Ces valeurs se situent entre les 2.5 milli sievert par an, niveau moyen de la radioactivité naturelle(la moyenne couvrant des valeurs plus faibles et d’autres plus fortes, par exemple 3.5 dans les zones granitiques comme la Bratagne) et les 100 millisievert qui est le seuil en deça duquel la radio activité n’aurait pas d’effet.

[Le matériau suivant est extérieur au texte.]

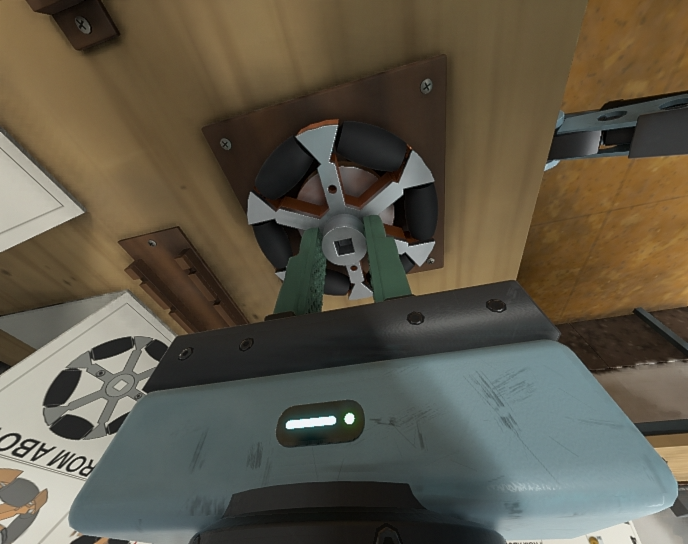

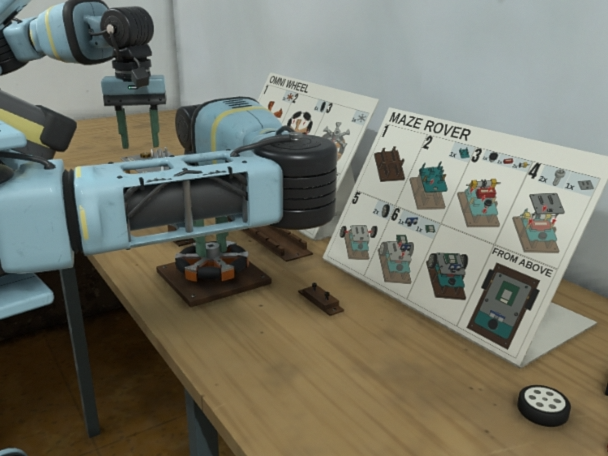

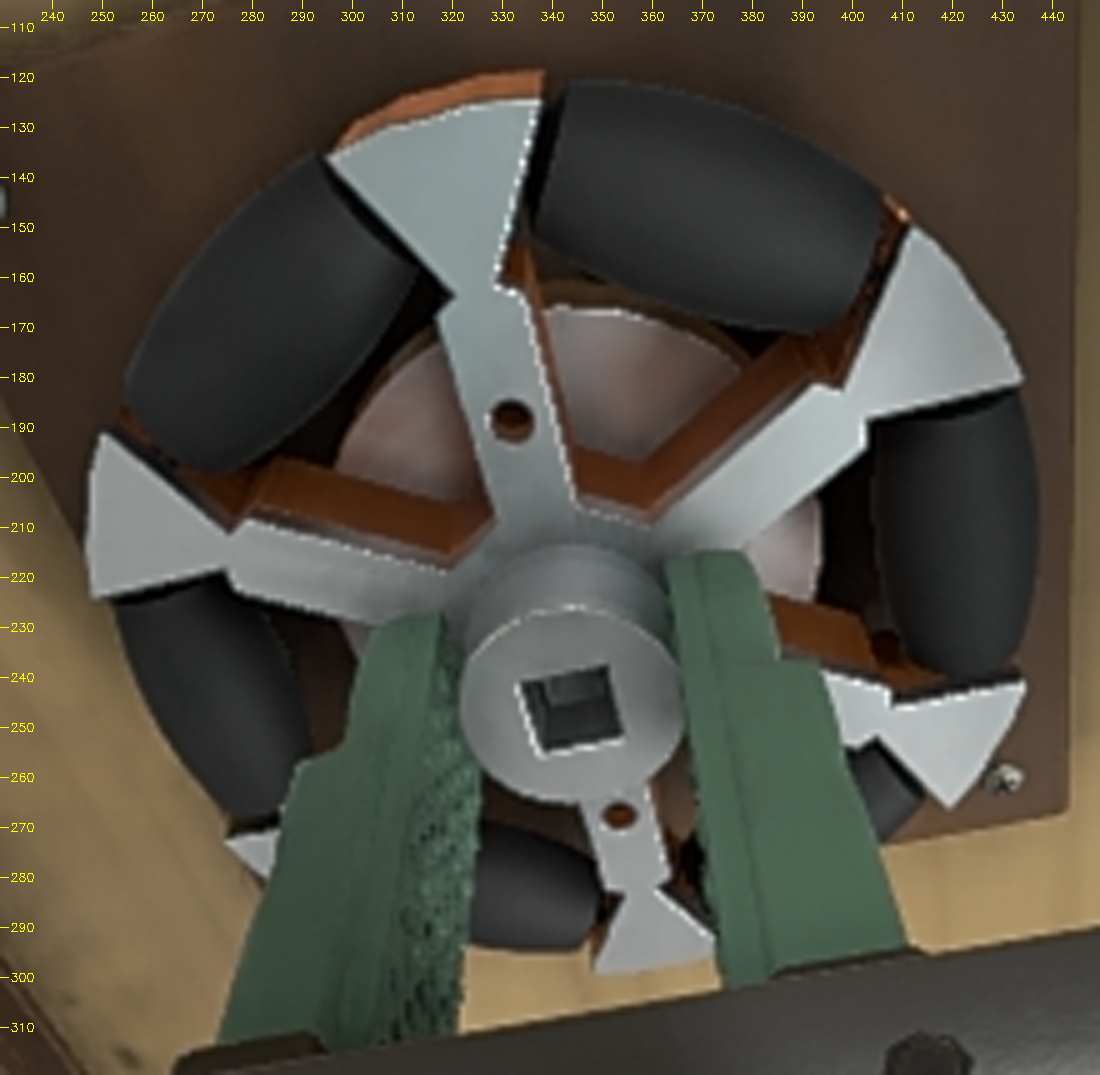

Certains voudraient un niveau plus bas : le porte parole de l’IRSN réagit à la valeur de 1 millisievert proposé par certains parents d’élèves pour les écoles en notant qu’au regard de la radio activité naturelle, cette proposition n’est pas sérieuse.
Le débat n’est pas que théorique. Comme le fait remarquer le rapport de l’IRSN, il s’agit de savoir combien de dizaines de milliers de personnes seront évacuées (cette évacuation étant obligatoire) avec ce que cela représente non seulement comme coût, mais aussi comme contrainte psychologique et émotionnelle.
ce sont des centaines de milliers de personnes qui devraient être évacuées autour de centrales comme Fessenheim ou Gravelines dans le cas d'un accident semblable à celui de Fukushima (voir ici)
Le rapport précise que la radio activité est due à deux isotopes du Césium, le 134 et le 137, à peu près à égalité. Les médias ne reprennent pas cette précision et ils ont tort. Le césium 137 a une demi vie de 30 ans et le césium 134 de 2 ans. D’ici deux ans, la radio activité aura donc diminué d’un peu plus d’un quart, essentiellement du fait du césium 134. Ensuite, elle sera très lente à décroître.
De nombreux tableaux analyse l’évolution sur deux mois de la radioactivité de divers aliments. Il y a une diminution très forte, du fait de la présence les premiers jours d’éléments à courte vie. Les premiers jours, la radio activité a été nettement plus élevée que les doses mesurées aujourd’hui, sans atteindre pour autant des niveaux mettant la vie des habitants en danger à très court terme.
La précaution qui aurait méritée d’être prise est l’absorption d’iode stable, pour éviter que la thyroïde ne concentre l’iode 131, avec le risque de développer un cancer. Cela n’a pas été fait. Il faut dire que l’absorption doit avoir lieu le plus tôt possible pour être efficace, ce qui suppose quelle soit disponible et ne dépende pas d’une distribution et de décision de distribution toujours aléatoires. En France, les habitants des zones à proximité d’une centrale disposent normalement de telles pastilles d’iode stable, mais on peut se demander si les zones couvertes sont suffisantes. Il faut noter ici que la pollution constatée sur une zone d’environ 20 km sur 50 est due aux conditions météorologiques (neige et pluie) subies au moment des principales émissions d’éléments radio actifs.
On trouve aussi sur le site de l’IRSN un rapport fait au moment des 25 ans de Tchernobyl, qui comprend à propos de l’estimation du coût en vie humaine le paragraphe suivant :
De façon générale, la prédiction du nombre de décès imputables aux doses reçues est entachée de grandes incertitudes. Certains experts jugent que les doses sont sous-évaluées ; d’autres pensent que les populations sont incomplètes, les perdus de vue étant nombreux à cause des flux migratoires ; d’autres n’appliquent pas la relation linéaire sans seuil aux très faibles doses ; d’autres encore considèrent que les expositions sont de nature chronique et non aigue et donc que les coefficients de risque ne sont pas adaptés ; d’autres enfin estiment que le fait d’avoir été victime de l’accident de Tchernobyl est en soi suffisant pour être la cause des décès observés.
On comprend bien qu’avec le dernier type de « raisonnement » cité, on puisse arriver à des chiffres extravagants !
L’IRSN répond aussi à la CRIIRAD qui l’avait accusé d’avoir déclaré que le nuage de Fukushima est arrivé le 24 sur la France alors que des mesures datant du 22 montrent déjà des premières traces. L’IRSN explique qu’il y a une erreur d’interprétation : il ne s’agit pas de mesure prises le 22 uniquement mais de prise faites sur une dizaine de jours et initiée le 22. L’institut note que si le CRIIRAD lui avait posé la question il aurait pu avoir la réponse et note que cette association fait preuve d’une défiance de principe.